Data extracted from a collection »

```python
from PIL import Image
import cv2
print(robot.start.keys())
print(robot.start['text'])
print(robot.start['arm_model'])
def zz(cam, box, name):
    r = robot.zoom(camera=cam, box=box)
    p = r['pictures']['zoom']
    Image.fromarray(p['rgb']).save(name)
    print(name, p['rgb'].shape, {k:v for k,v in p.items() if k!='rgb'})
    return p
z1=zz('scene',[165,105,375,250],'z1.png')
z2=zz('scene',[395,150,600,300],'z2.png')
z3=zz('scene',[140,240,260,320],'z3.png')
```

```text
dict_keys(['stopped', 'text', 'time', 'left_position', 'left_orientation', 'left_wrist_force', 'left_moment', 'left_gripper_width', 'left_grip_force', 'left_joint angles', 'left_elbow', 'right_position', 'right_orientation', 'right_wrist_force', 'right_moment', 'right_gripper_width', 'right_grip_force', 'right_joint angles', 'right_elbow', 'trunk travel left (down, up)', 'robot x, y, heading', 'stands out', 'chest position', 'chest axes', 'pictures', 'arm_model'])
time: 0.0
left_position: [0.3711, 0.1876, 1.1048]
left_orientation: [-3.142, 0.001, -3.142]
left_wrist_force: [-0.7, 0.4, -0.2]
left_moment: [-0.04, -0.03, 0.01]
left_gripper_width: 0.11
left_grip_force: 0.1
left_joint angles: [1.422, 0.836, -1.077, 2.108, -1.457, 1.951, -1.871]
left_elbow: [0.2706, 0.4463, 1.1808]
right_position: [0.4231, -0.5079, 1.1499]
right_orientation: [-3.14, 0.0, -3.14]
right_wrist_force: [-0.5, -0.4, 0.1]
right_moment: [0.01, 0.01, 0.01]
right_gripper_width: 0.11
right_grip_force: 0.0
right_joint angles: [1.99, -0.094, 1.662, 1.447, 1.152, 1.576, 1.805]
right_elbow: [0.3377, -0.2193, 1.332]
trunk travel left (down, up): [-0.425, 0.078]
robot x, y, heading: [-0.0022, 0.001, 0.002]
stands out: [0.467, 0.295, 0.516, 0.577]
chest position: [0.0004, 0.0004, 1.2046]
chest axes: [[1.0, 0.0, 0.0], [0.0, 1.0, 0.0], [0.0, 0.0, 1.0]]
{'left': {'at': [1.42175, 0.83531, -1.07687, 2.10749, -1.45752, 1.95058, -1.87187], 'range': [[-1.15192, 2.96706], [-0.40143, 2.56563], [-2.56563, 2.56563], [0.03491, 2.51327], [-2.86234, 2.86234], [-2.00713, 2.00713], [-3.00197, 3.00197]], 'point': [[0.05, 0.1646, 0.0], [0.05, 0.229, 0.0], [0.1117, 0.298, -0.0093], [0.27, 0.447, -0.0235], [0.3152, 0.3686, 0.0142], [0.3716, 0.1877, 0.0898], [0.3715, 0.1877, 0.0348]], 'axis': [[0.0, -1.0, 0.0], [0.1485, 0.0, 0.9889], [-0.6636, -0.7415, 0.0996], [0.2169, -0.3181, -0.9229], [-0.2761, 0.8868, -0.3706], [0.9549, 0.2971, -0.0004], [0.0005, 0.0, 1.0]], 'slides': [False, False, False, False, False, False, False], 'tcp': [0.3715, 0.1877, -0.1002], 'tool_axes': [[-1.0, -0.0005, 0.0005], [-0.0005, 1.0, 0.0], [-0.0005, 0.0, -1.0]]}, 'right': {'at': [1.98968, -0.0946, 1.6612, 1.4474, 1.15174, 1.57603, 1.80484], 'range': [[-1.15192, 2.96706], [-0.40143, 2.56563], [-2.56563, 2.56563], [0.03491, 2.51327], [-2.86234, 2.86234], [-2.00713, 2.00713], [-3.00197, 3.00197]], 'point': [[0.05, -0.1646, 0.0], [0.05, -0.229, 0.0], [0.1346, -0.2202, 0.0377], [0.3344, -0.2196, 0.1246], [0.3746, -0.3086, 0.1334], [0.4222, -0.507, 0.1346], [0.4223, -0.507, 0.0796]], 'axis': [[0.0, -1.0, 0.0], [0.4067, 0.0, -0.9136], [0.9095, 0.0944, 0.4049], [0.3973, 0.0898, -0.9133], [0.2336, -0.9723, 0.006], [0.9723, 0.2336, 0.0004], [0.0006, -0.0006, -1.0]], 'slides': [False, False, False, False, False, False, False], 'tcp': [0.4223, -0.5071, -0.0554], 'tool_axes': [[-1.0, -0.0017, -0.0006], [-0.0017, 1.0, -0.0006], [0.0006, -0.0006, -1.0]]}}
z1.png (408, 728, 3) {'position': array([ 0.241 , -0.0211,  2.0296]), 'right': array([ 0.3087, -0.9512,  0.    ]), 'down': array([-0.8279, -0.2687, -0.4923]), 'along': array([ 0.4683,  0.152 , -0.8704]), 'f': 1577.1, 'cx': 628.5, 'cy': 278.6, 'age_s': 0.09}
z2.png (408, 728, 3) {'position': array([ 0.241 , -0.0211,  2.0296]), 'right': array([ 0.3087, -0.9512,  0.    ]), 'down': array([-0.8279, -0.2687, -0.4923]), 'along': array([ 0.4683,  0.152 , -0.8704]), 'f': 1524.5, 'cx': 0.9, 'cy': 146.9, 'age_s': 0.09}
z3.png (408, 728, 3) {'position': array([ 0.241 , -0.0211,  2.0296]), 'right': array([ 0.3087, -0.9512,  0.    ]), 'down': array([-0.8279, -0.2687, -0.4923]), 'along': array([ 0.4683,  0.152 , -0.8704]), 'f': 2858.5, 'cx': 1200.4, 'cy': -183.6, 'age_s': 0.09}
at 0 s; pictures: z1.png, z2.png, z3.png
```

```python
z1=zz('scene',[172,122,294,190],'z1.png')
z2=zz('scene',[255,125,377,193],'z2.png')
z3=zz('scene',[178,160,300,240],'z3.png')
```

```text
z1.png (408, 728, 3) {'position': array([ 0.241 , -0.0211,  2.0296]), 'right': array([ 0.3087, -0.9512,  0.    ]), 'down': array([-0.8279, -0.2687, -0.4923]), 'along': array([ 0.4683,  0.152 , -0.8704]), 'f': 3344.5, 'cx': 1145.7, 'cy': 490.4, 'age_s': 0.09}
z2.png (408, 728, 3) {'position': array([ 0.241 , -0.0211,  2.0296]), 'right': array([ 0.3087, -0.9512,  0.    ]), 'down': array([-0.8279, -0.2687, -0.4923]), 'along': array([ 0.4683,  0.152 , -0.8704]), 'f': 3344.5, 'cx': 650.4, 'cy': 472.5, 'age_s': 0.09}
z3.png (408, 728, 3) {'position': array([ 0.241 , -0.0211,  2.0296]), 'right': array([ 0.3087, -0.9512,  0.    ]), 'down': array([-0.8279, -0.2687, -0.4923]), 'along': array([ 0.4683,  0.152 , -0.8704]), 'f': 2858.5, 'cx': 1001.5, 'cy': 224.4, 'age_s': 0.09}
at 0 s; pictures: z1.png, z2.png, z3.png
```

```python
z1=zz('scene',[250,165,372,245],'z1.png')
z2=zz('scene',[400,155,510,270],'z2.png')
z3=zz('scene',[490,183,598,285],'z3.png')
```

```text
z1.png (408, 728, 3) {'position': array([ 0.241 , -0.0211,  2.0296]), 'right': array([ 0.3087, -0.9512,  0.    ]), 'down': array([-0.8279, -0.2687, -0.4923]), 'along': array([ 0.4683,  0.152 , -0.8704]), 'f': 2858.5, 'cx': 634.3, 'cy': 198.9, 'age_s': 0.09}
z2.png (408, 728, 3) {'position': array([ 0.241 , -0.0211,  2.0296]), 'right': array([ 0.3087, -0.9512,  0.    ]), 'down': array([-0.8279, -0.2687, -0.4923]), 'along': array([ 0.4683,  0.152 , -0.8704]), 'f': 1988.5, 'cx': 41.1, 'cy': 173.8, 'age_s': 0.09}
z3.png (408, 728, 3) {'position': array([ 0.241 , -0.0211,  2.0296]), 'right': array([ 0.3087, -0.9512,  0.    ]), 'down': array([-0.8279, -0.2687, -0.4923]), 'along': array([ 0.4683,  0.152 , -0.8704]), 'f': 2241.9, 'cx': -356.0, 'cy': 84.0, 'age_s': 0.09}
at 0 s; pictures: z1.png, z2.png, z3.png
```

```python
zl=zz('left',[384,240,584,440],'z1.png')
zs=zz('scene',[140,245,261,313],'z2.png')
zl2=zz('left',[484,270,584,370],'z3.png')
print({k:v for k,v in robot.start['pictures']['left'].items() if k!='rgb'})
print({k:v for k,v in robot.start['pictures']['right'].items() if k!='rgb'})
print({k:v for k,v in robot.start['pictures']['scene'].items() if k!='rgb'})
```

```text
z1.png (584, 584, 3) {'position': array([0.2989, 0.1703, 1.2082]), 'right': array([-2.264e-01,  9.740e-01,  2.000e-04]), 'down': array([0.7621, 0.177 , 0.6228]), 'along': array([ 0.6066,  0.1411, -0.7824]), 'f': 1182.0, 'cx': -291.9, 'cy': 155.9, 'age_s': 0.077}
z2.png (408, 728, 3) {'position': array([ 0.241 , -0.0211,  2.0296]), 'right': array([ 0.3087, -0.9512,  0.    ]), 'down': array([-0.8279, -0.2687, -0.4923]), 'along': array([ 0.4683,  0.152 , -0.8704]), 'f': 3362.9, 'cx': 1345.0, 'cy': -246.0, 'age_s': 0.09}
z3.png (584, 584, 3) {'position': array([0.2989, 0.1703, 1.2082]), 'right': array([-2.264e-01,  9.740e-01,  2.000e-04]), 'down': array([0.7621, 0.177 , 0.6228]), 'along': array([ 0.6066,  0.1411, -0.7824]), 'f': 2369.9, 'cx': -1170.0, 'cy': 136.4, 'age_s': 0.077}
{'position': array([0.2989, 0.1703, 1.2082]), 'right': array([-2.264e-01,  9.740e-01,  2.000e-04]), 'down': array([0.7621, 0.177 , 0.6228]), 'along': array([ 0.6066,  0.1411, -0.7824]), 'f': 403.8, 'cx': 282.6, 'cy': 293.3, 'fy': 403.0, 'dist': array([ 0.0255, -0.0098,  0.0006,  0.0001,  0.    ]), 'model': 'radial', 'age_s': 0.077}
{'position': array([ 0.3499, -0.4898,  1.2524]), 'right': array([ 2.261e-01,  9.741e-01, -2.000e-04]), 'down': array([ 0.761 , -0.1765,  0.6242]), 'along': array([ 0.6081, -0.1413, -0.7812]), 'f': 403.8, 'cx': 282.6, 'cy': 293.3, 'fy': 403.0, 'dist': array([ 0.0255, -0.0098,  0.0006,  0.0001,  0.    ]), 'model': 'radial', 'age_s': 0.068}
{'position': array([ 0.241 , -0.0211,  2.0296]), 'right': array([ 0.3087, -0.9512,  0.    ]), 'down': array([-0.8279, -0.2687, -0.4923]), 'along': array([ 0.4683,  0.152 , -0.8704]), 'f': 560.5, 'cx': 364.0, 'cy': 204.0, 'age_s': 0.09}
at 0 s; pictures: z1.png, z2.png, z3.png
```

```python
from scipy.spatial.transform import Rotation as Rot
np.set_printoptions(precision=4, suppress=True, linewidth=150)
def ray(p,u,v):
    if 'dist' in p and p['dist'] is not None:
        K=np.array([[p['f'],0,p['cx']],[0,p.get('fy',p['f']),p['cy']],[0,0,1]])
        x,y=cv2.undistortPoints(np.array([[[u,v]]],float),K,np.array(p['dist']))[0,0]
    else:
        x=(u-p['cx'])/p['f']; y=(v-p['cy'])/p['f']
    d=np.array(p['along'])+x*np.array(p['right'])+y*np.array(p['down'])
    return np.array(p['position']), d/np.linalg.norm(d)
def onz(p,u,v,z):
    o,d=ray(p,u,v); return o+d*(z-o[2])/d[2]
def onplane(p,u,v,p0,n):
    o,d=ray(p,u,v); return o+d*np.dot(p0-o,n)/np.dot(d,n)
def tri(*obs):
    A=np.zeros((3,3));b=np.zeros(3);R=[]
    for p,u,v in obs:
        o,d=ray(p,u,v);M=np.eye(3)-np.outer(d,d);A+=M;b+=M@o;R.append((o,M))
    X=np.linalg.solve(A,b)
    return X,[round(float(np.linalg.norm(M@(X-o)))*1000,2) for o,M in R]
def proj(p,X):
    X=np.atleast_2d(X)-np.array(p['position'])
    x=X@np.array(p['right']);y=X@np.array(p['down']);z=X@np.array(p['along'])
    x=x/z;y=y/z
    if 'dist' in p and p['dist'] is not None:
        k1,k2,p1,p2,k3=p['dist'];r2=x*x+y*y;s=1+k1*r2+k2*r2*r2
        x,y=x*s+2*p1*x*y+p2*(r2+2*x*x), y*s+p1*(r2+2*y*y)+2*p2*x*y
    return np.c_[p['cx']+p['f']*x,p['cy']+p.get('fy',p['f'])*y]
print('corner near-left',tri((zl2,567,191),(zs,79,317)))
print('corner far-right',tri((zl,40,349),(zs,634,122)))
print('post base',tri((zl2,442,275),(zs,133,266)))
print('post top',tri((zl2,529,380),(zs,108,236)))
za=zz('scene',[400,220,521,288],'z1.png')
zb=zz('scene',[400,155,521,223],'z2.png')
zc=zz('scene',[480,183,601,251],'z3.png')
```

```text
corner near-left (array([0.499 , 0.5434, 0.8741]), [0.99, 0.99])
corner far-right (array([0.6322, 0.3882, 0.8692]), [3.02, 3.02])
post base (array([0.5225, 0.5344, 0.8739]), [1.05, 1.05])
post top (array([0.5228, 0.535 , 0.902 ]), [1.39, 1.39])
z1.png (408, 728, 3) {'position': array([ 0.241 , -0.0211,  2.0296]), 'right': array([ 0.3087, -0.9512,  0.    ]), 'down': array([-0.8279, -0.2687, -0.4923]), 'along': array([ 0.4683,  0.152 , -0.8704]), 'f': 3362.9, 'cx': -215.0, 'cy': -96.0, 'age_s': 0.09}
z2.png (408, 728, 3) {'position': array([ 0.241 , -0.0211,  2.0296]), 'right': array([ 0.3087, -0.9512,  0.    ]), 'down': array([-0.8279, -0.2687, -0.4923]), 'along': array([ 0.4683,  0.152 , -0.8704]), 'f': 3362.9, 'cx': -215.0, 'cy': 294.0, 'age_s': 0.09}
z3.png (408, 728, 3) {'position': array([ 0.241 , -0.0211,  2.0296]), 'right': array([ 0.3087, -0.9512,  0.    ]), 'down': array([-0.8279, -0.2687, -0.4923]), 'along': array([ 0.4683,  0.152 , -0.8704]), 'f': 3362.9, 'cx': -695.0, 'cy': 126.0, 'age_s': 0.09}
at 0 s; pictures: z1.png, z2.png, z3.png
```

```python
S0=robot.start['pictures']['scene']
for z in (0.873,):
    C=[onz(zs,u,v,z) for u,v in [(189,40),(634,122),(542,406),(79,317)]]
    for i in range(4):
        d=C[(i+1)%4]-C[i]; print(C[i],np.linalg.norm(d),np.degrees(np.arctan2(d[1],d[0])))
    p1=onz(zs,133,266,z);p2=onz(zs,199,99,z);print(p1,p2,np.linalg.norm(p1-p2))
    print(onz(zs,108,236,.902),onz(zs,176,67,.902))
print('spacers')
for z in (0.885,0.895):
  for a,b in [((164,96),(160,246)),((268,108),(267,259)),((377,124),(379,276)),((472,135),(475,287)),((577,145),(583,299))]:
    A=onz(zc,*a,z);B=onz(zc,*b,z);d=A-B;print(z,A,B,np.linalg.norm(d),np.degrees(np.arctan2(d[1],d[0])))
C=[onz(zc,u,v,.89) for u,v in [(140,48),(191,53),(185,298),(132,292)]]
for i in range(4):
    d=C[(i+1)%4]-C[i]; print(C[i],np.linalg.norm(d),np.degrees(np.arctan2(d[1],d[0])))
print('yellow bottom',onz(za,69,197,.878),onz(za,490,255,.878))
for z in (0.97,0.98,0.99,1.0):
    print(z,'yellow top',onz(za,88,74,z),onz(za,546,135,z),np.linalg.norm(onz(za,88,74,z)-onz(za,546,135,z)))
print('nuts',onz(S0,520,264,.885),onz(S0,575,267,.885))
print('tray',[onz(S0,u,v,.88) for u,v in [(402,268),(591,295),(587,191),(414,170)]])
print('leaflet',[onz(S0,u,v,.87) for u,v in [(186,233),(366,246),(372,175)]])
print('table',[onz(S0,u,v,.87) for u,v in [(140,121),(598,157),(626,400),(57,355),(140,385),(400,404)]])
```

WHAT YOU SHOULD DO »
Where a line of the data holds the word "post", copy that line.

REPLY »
print('post base',tri((zl2,442,275),(zs,133,266)))
print('post top',tri((zl2,529,380),(zs,108,236)))
post base (array([0.5225, 0.5344, 0.8739]), [1.05, 1.05])
post top (array([0.5228, 0.535 , 0.902 ]), [1.39, 1.39])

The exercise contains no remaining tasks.